İnsan nasıl maçlarla karşılaşacaını bilemiyor. Futbolun güzelliği de burada. Bazen çok iyi iki takım fare doğururken, bazen beklenmedik maçlar heyecan kasırgasına neden oluyor. Kendime kızgınlığım bundan. Real Madrid - Las Palmas maçı; iyi olması beklenenlerden biriydi ve beklenen de oldu. Real Madrid zaten Real Madrid'di, Las Palmas da bu sezon aldığı sonuçlarla zorluk çıkarmaya müsait bir takımdır. Kendi sahasında Real ile berabere kalmış, deplasmanda Atletico'yu yenmişti. Daha da ilginci Osasuna ve Celta Vigo maçlarında geriden gelip puan çıkarmıştı. Maçın iyi olma ihtimali çok yüksekti.
Belki burada bile defalarca yazmışımdır. Dünyada canlı olarak en çok izlemek istediğim maç; Real Madrid'in iç sahada son dakikalara geride girdiği maçlardır. Las Palmas maçı tam benim istediğim gibi ilerlemiş. Üstelik Real Madrid 10 kişi kalmıştı. Son yarım saatte 3-1 geride girdi Real. 4-1 de olabilirdi. Maç belki de orada döndü. Ramos'un topu direkten döndükten sonra Real Madrid adeta kamp kurmuş yarı sahada. İnanılmaz baskı özetlerden bile belli oluyor. Daha da heyecan yaratan ve benim o Bernabeu isteğime neden olan o muazzam tribün baskısı da devreye girdi. Avrupa'nın üst düzey takımlarında daha baskılı bir atmosfer yaratan tribün yoktur sanırım. 85'e kadar 3-1 giden maç 88'de 3-3 oldu. Real Madrid öne de geçebilirdi. Kimse da şaşırmazdı. Golü de Ramos atardı hatta. Ama olmadı. 10 kişiyle 3-3 de iyidir.

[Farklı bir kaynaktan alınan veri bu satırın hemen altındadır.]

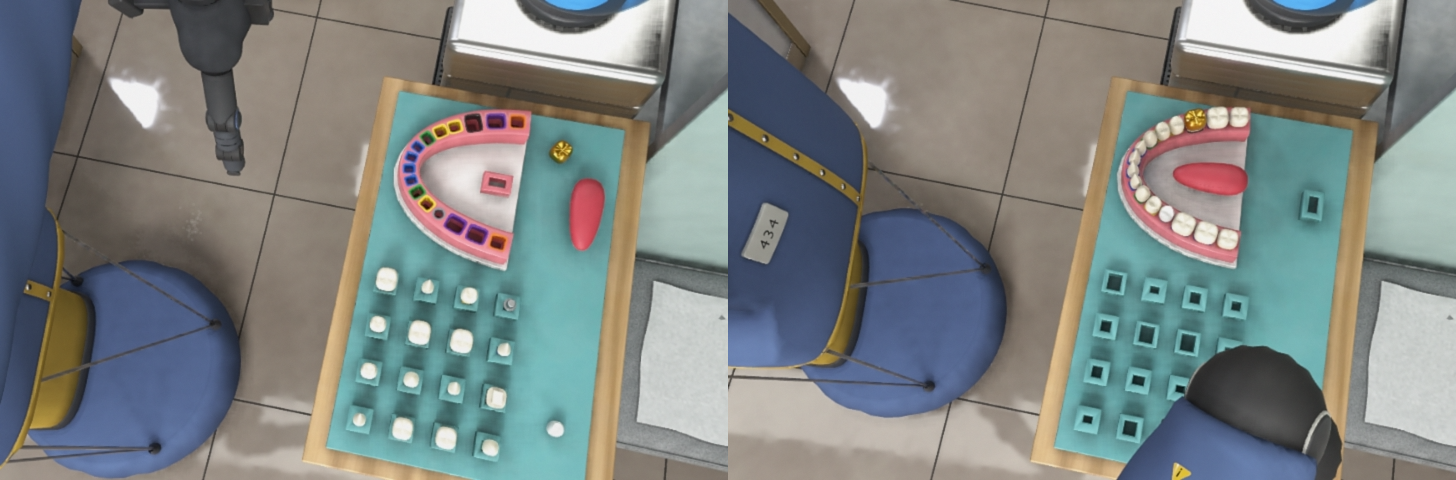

Bülent Timurlenk maçtan sonra Twitter'da "Real Madrid geri dönmek için kurulmuş bir takımıdır" yazmış. Haklı. Doğru tanım. Bir de La Liga'da sezonun maçı demiş. O da doğru olabilir. Ama inşallah doğru çıkmaz. Daha iyileri olur da, onlara denk gelebililelim.